The play area is about the netball court size.
however, your movement area is less than half a netball area size lo.
sounds like its not tiring right?
eh, but if you are like Danial,
flip flip,
roll roll,
duck duck,
then, yeah, it is very tiring.
):
you may even end up vomiting pellets!
HAHA! *inside joke*

A common misconception is that paintball will stain your clothes.
eh, but no leh.
my clothes aren't stained at all. (:

oh ya, and after getting shot,
you will feel numb initially, not pain initially.
*special note, it is initially!
but it gets painful after the game and all that hype and excitement!

Whether or not the fun is worth the pain?
hmm, go try and decide for yourself ba!

Just some of the pictures that i have found! :D
HAHA! discourage the timid ones from going (:

The smallest wound that bleed on the spot!
pain! ):


This one was on my arm. Looks like some strawberry birthmark or love bite or what lor!


The most horrible one on my thigh!
I remember going around showing my friends this wound, and looking at their disgusted expressions!
HAHA! this picture does not do enough justice to how ugly the wound looks!

Wednesday, April 01, 2009

What the HELL!!!?

oh man!
how can this ever ever happen to me!
):
I am utterly terribly sad now.
My favourite beloved Snoopy
(this one.)

that dear gave me as my birthday present last last year fell into the toiletbowl this morning!

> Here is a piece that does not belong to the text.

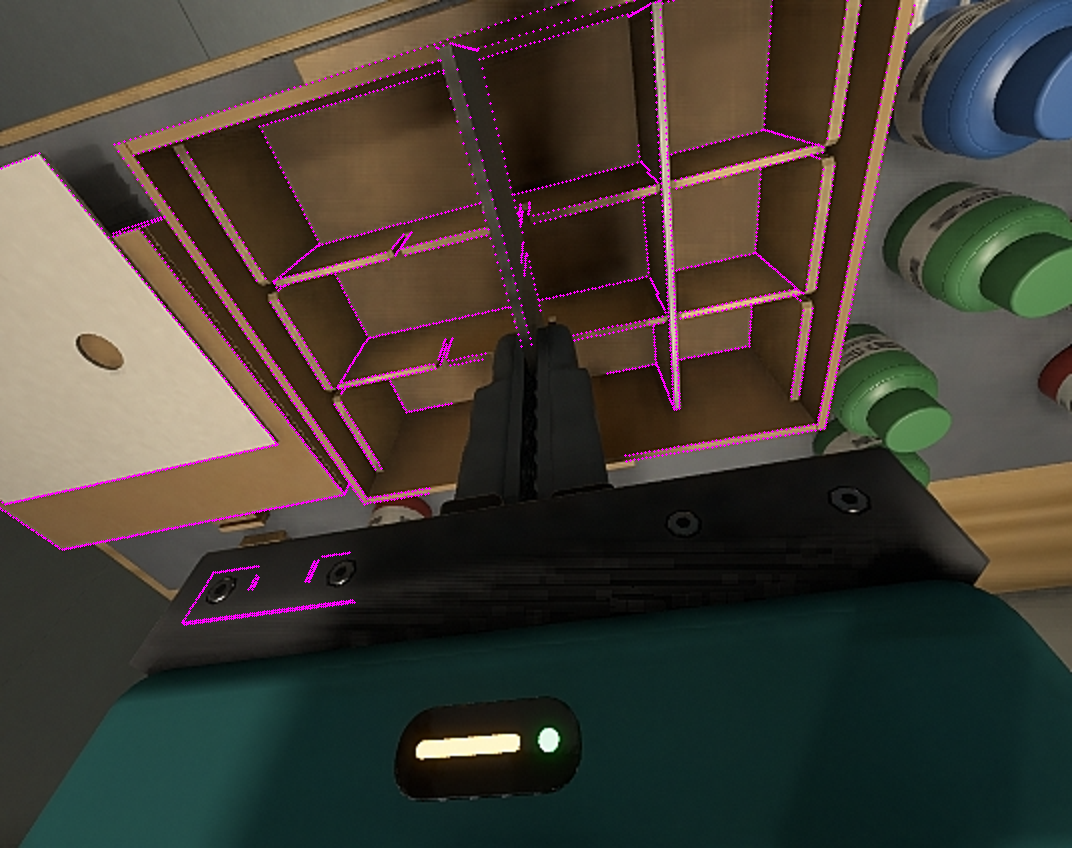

It is all my fault! I shouldn't have bought snoopy into the toilet with me.
Snoopy broke free from my hands and plunged straight into the toilet bowl!
The very toilet bowl with some chocolate look alike pieces of debris in it.

Yucks!
It really stinks like crazy now! ):
No matter how much i soak it, how much incanto dream i spray on it, it is still so so smelly!
Wasted almost half a bottle of incanto dream already. ):

I guess the only solution would be to throw him away. ):
He will have to be thrown away..
Highly unlikely kept.

Half an hour ago, Snoopy was just talking to flabby.
Flabby was complaining how his owner bullied him!
and this year Tigger did not badmouth his owner.

alrights, time for me to stop lying.


A
h
Pek
Really
Interesting
Leh

F
O
O
L!!

This post is totally random. Blame it on my Labreport. Driving me nuts!